Logo logo meu sonho de vida será o mesmo do episódio Time Enough at Last, do seriado Além da Imaginação: ter todo o tempo disponível, dia e noite, só para ler. Poesia, crônicas, conto, prosa… daí, obviamente, terei o mesmo destino que ele: meus óculos vão quebrar, não existirá ninguém capaz de consertá-los, e eu vou olhar para os volumes de Shakespare chorando alucinadamente por toda a eternidade.

Hoje, devido a essa obsessão, acabei lendo Fausto Zero, primeira versão inacabada do livro Fausto, de Goethe. Escrita entre 1773 e 1775, a obra teve seu manuscrito destruído pelo próprio Goethe, e só chegou ao público porque uma amiga do escritor, Luise von Göchhauser, copiou o texto. Nunca li Fausto, então acho que acabou sendo mais coerente mesmo começar pelo manuscrito antes de ler a versão definitiva.

Fausto Zero foi escrito na época do pré-romantismo alemão, e a linguagem da obra é simples, direta e muito próxima do leitor, que se sente convidado a fazer parte do pacto maldito entre Fausto e Mefistófeles. Os momentos de ironia, entretanto, acabam sendo mais marcantesdo que os trágicos – a maneira pela qual Mefistófeles zomba da profissão de cientista e do status normalmente concedido á razão é muito irônica, e ainocência do jovem estudante seduzido pelo diabo acaba sendo mais risível do que triste. E, ao contrário da fama atribuída à obra definitiva, Fausto Zero é delicioso de ler, e nem um pouco hermético.
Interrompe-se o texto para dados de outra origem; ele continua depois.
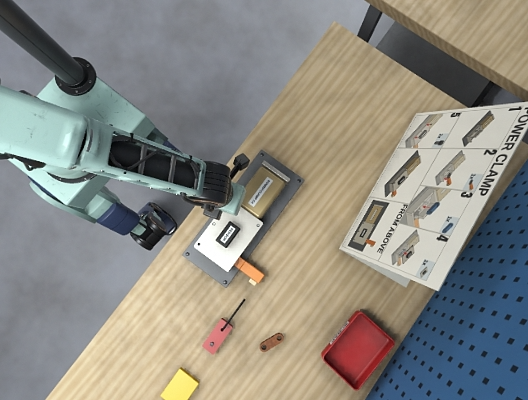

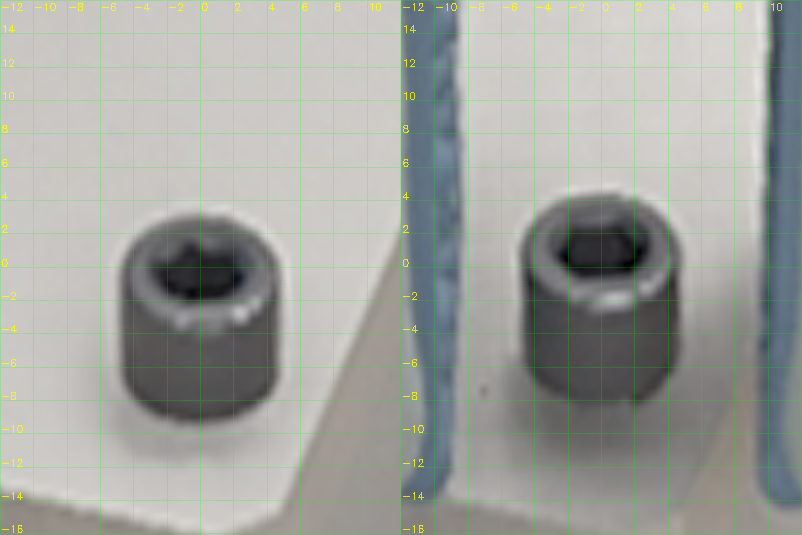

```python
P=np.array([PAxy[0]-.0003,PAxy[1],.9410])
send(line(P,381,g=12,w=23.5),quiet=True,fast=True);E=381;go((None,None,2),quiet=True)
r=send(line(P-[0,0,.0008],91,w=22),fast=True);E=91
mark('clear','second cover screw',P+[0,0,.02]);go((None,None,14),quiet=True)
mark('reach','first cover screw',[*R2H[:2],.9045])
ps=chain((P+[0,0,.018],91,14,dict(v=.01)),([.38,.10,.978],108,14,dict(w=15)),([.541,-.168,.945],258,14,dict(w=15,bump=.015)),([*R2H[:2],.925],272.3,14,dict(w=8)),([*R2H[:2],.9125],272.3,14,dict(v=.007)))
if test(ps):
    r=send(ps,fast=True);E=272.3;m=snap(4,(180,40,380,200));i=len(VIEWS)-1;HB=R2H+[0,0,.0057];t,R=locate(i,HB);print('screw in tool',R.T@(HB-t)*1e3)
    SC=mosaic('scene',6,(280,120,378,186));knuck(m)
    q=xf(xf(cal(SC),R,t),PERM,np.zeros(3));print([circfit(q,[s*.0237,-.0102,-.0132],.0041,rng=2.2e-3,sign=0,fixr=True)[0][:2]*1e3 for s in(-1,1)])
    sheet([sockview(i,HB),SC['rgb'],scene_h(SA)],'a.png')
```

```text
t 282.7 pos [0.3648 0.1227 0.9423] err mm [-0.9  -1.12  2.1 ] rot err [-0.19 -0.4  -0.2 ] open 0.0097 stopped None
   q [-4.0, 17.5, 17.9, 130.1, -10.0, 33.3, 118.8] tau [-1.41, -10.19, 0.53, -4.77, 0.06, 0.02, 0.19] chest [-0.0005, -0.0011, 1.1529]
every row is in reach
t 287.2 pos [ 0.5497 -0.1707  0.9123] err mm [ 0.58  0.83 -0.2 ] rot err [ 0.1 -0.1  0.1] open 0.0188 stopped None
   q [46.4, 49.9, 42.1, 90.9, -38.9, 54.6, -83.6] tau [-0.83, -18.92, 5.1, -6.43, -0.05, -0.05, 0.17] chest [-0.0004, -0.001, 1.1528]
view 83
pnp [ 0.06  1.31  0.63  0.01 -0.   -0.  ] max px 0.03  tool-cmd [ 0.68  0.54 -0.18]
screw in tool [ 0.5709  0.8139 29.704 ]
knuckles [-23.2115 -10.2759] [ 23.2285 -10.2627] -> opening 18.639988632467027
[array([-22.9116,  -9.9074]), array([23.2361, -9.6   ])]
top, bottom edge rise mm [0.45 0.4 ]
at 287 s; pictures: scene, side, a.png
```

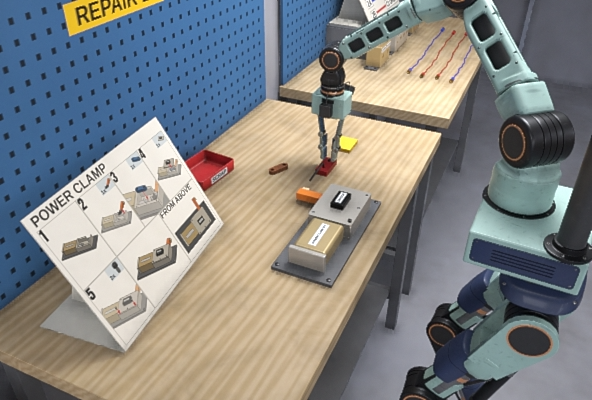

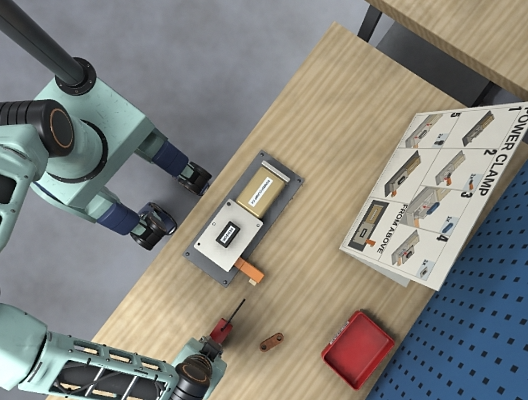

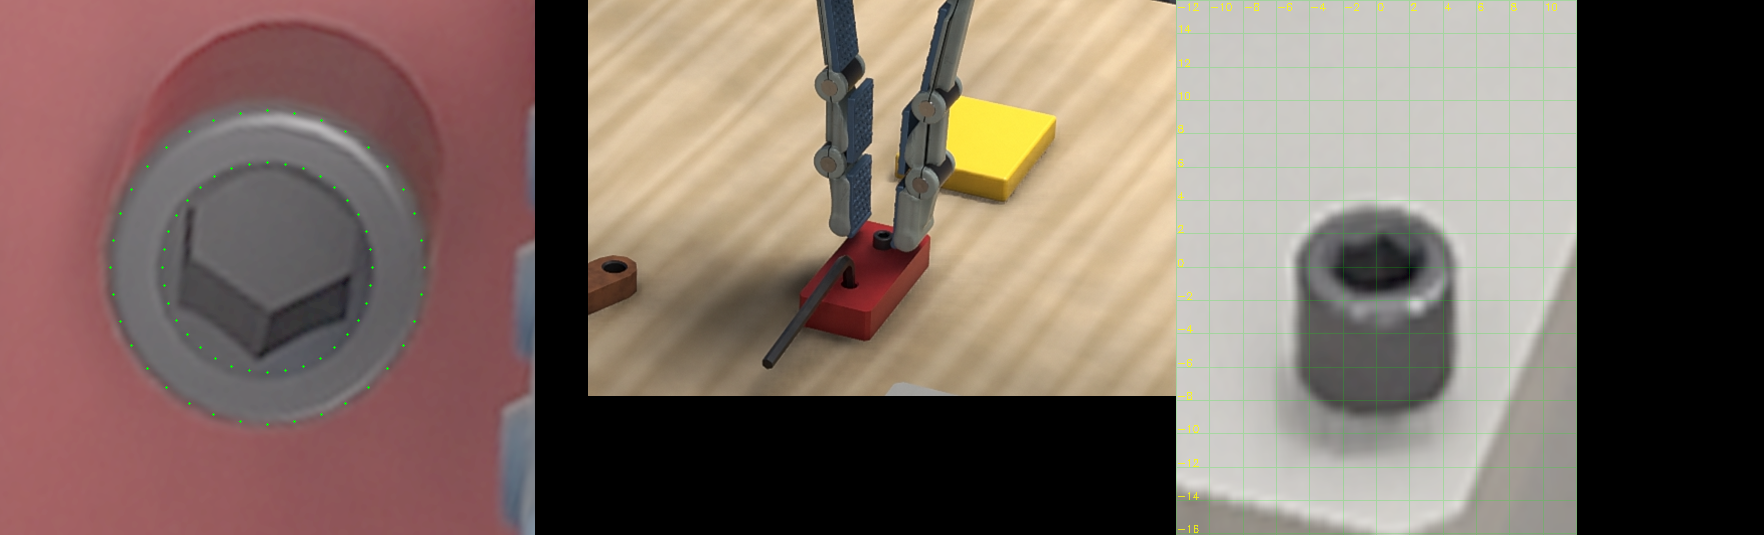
Uma característica curiosa do manuscrito é que não existe a famosa cena do pacto entre Fausto e Mefistófeles. De acordo com o prefácio da tradutora Christine Röhrig, existem duas possibilidades para esta ausência: segundo uma delas, na época em que Goethe escreveu Fausto Zero, um teatro de fantoches que contava a história história de como Fausto vendeu sua alma circulava por toda a Alemanha, então todos os leitores da obra teriam como pressuposto que houve de fato um pacto. A outra versão – que eu pessoalmente gosto mais – é a de que Goethe simplesmente considerou que não havia necessidade de formalizar com uma cena específica o pacto de Fausto com Mefistófeles, se divertindo com essa escassez de explicações longas e partindo logo para as questões centrais da obra.

Aliás, a linguagem direta de Fausto Zero – que, segundo a tradutora, era realmente voltada para o povo, sem rebuscamentos desnecessários – chega a surpreender o leitor. Para entende risso, não existe trecho melhor do que o momento em que começa o interesse de Fausto por Margarida. Ele começa filosofando. Daí para frente…
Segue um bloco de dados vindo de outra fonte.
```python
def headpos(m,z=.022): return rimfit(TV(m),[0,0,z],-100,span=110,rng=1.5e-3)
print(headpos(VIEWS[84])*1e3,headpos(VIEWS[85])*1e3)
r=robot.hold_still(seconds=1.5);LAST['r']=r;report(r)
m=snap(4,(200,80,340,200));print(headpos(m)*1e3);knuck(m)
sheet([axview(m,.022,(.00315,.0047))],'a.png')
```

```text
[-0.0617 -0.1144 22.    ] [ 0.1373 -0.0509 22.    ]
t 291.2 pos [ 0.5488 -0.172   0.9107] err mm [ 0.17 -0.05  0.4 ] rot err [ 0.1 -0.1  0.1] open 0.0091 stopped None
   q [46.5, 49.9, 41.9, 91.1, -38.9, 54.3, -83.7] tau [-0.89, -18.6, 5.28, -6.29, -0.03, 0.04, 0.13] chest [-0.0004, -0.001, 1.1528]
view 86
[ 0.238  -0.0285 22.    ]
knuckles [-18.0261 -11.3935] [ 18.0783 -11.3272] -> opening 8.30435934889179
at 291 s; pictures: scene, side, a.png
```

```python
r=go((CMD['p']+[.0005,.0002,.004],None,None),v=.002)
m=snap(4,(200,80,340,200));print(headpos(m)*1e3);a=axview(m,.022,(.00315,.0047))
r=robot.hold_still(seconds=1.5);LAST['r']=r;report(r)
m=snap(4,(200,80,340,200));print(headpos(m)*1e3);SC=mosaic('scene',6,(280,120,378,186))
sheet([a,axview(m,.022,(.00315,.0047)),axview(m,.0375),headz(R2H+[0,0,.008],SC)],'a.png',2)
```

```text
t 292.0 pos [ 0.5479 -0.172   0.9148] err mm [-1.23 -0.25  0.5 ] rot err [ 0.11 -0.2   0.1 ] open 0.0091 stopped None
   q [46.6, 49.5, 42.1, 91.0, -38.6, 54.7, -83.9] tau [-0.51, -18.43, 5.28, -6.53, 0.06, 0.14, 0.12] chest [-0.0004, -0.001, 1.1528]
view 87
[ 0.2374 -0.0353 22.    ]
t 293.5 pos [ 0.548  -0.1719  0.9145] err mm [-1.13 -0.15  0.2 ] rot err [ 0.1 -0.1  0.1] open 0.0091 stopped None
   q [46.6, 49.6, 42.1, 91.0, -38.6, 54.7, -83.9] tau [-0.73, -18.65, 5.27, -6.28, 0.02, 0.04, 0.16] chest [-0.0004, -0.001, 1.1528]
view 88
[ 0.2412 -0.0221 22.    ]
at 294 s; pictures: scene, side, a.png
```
Fausto: Que moça mais linda e formosa,
Tocou forte o meu ser,
Parece tão boa e virtuosa,
Mas tem um quê de impertinente também.
O vermelho dos lábios, o brilho na face
Jamais poderei esquecer.
Seu jeito de pestanejar,
Impregnou o meu coração.
Seu jeito de querer fugir logo,
Aumenta ainda mais o meu fogo.

[Entra Mefistófeles]

Fausto: Escuta, precisas conseguir essa putinha para mim!”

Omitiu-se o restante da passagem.